I’ve always been a dreamer. I’ve probably spent the majority of my life dreaming about my surroundings. Some would say that’s a lack of focus, a disconnect with reality. I don’t really care. For me it was a war tactic. Dreaming has pushed me to pursue impossible situations. It has allowed me to believe in the impossible. My dream is more real than a fake friend’s pledge of loyalty, or a crooked politician’s promise to heal my broken city’s streets. Maybe this dreaming deficiency made it easier for my heart to accept Jesus as my Lord. My Savior. I needed a helper, a hero in my story. When I was a child, all my issues or inconveniences seemed to be far off. I could go play at the park or sing a song in my room, and all my cares just magically disappeared. I could watch Poetic Justice and pretend it was the story of my parents. I could dream that they were overseas and planning a trip to come and get me soon. Sometimes I would tell friends at school my father was in prison for murder. I even forged a letter and brought it to school in fifth grade. My friends almost went for it, until one of them pointed out all of the spelling errors.
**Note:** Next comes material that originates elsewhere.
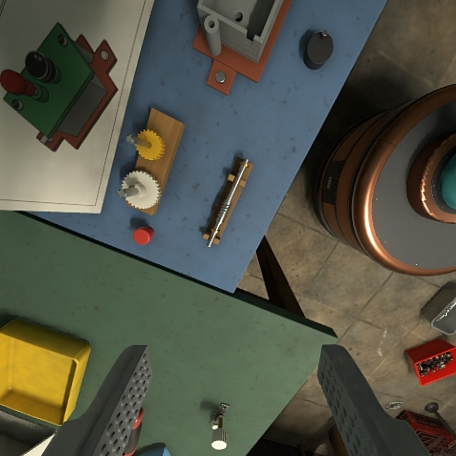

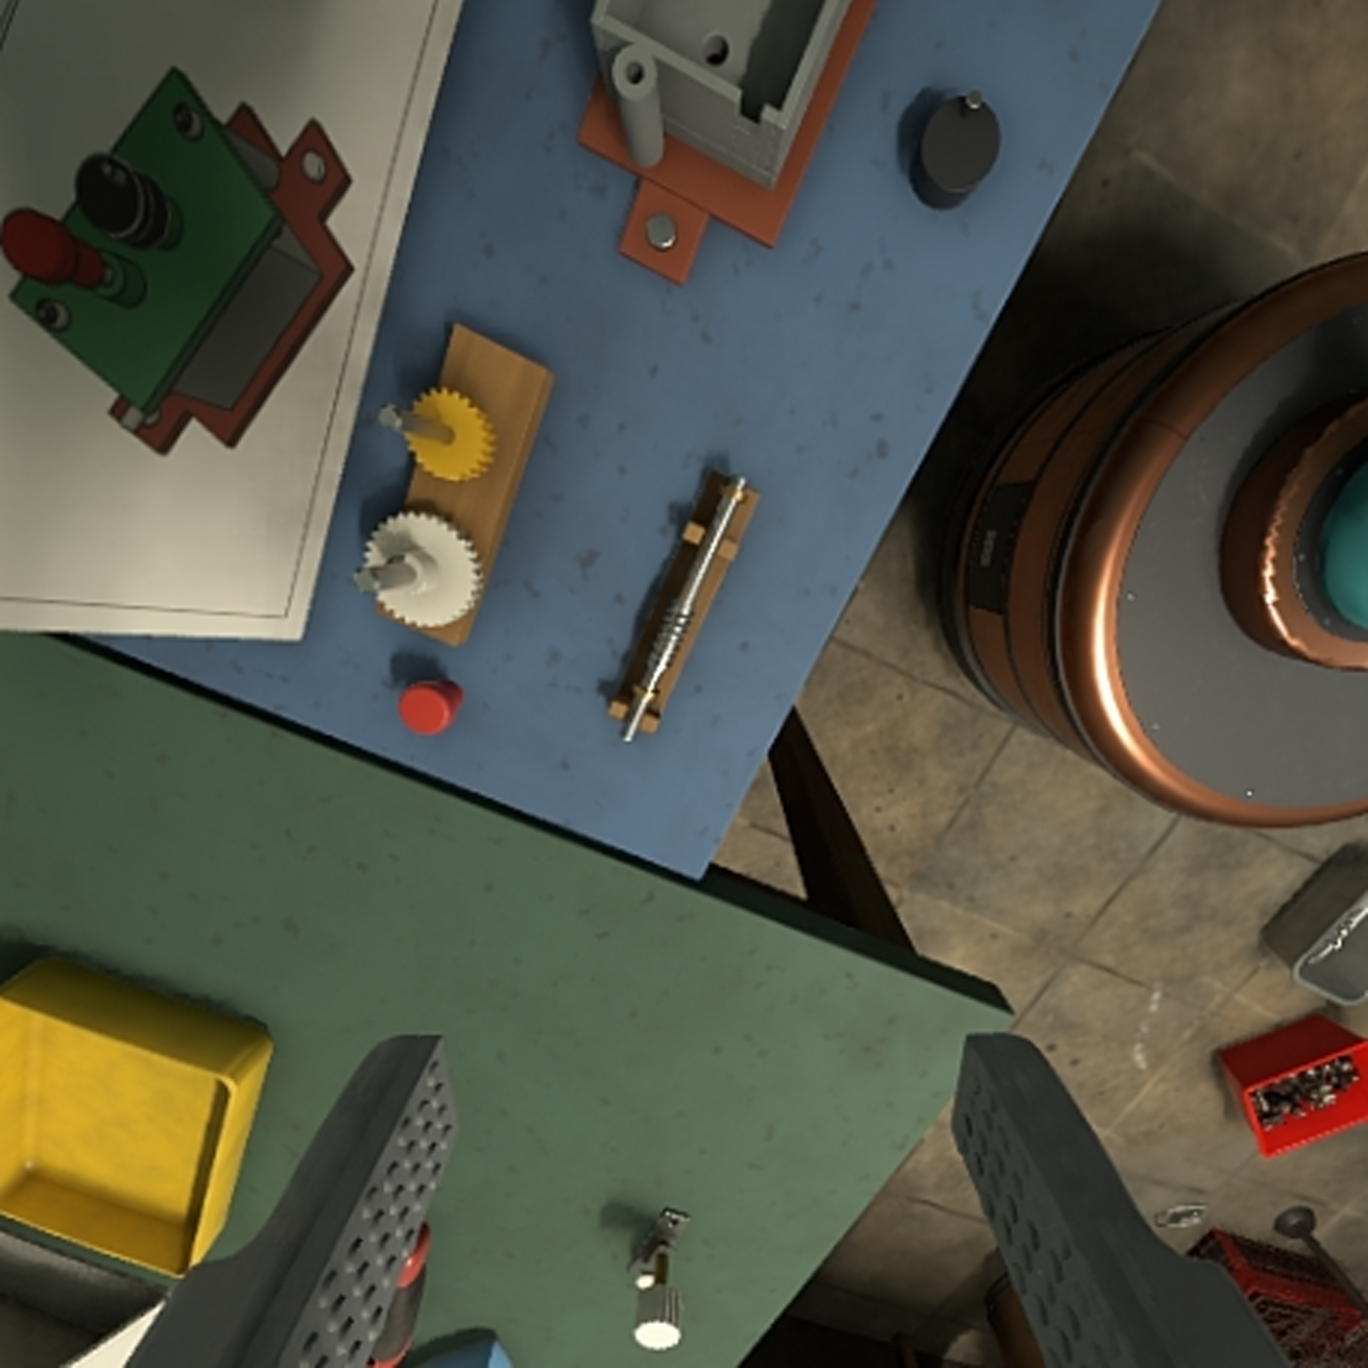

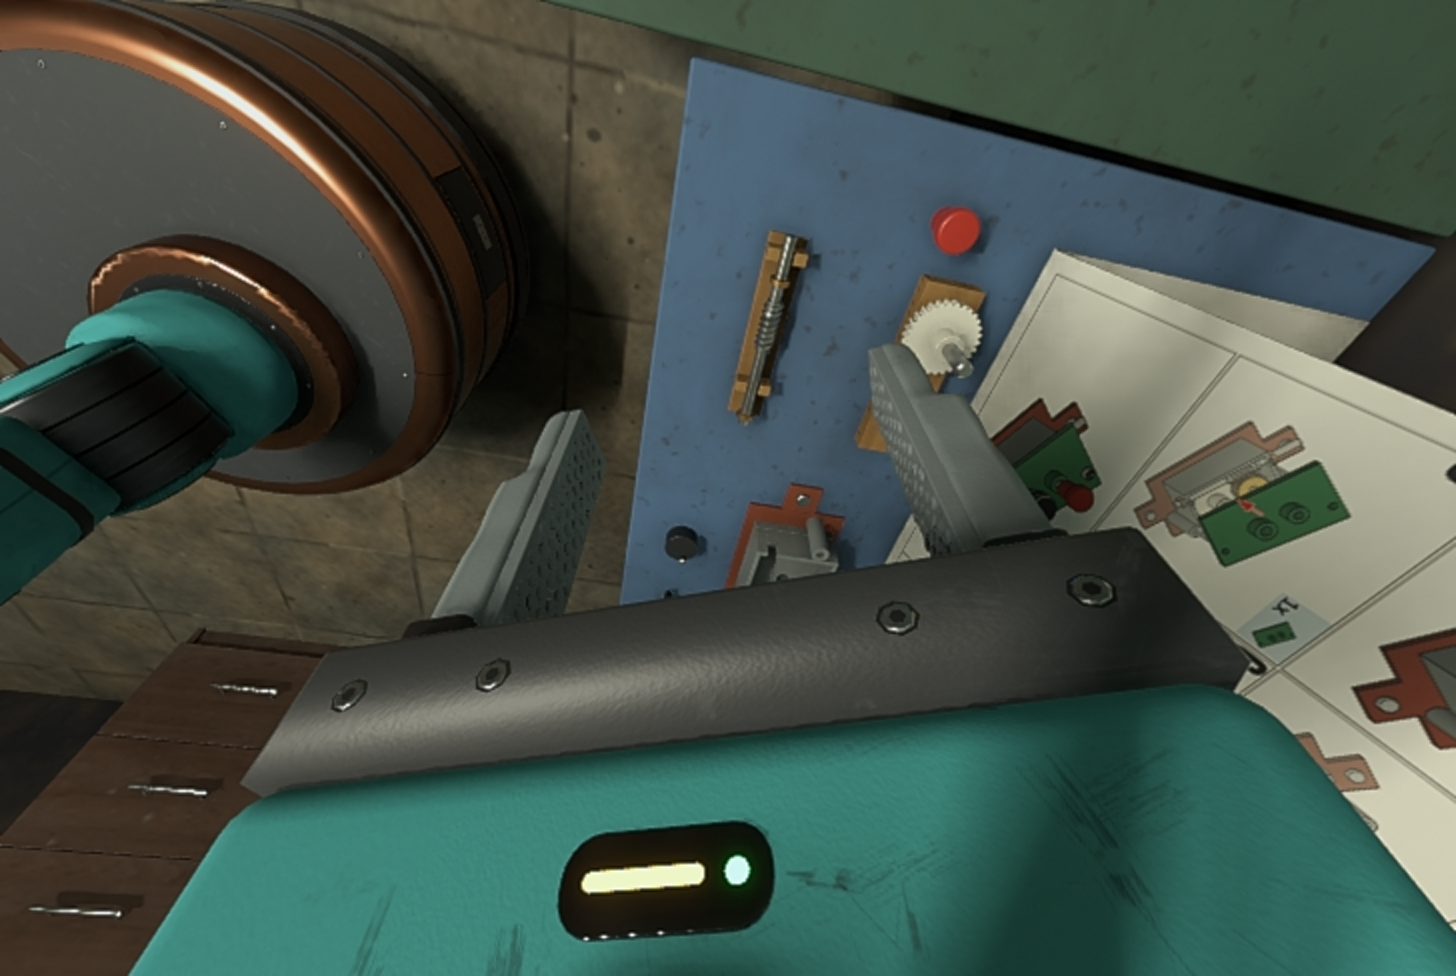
I learned about Jesus as a young girl. Learned the Lord’s Prayer, took Communion, sang about how He has the whole world, but that to me was a church thing. I knew how to say prayers at night, but I never heard Him saying anything back to me. For a long time, I secretly thought to myself I was too bad. I bought that God was good, mainly because despite all I’d been through, I still saw the good in the world. Things like music, trees, sunshine, my grandparents. MeMau would sit with me every night and say my prayers with me. When she left my room, I would lie in bed and stare at the ceiling and attempt to talk to God.
Now you lay me down to sleep
I’m still up, Lord, thinking …
What’s wrong with me?
I hate me!
I wish I would die.
I’m weird and I’m always thinking
I’m sad and lonely
Why won’t you ever talk to me?
My skin is black and my hair is curly
The boys call me ugly.
I am ugly.
I wish I had a momma and a daddy
Are you there?
I’m sorry I’m so bad
Please help me.
I really didn’t know much about the person of God. How to access Him, His friendship. Most of the times I would feel extremely guilty and unworthy to the point where I wouldn’t even try to learn anymore. Kenya’s murder brought me to my knees and to the end of myself. I couldn’t sleep at night. I was smoking marijuana and going through alcohol bottles nonstop. I moved on to cigarettes and prescription pills. I became promiscuous, giving my body away. I would go out Monday through Sunday, drinking and partying. I would start fights in the clubs, throwing alcohol bottles and dancing on tables. I was angry. I needed to know that was okay. It was okay to be angry. I thought it was fun at the time, but that’s because I suppressed the truth, the pain.
The truth was I was afraid. Afraid that God didn’t want me, that I wasn’t enough. That somehow, I was not a part of His chosen few and that I would not only live a life of inadequacy but spend an eternity in hell too. I was afraid something was wrong with me. I wanted to be “good.” I just couldn’t. I didn’t have the tools. Wrong was too easy, too accessible, and it felt “good.” It was an answer to my hurt no matter how temporary, or how horrible I would feel in the end. I didn’t know another way; it wasn’t necessarily that I didn’t want another way. I would learn songs at church, but what I really needed to learn is how to live. How to accept Jesus. Why He wasn’t answering me when I prayed. Why I couldn’t seem to understand His concepts. Why I would be up all night terrified, tormented in my thoughts, incapable of believing that Jesus could love me. It would have helped to know how God worked, to hear about how He prepares things, how He works in His own time. It would have helped to know about sin and that He sent His son Jesus to die for me, to take my place in suffering. It would have helped to know about faith, a simple childlike belief in Jesus. In all my years in church, I never heard anyone talk about their torment, their fear. I thought I was crazy, like mentally insane, truly. I must be super evil, I would think to myself, unsaveable.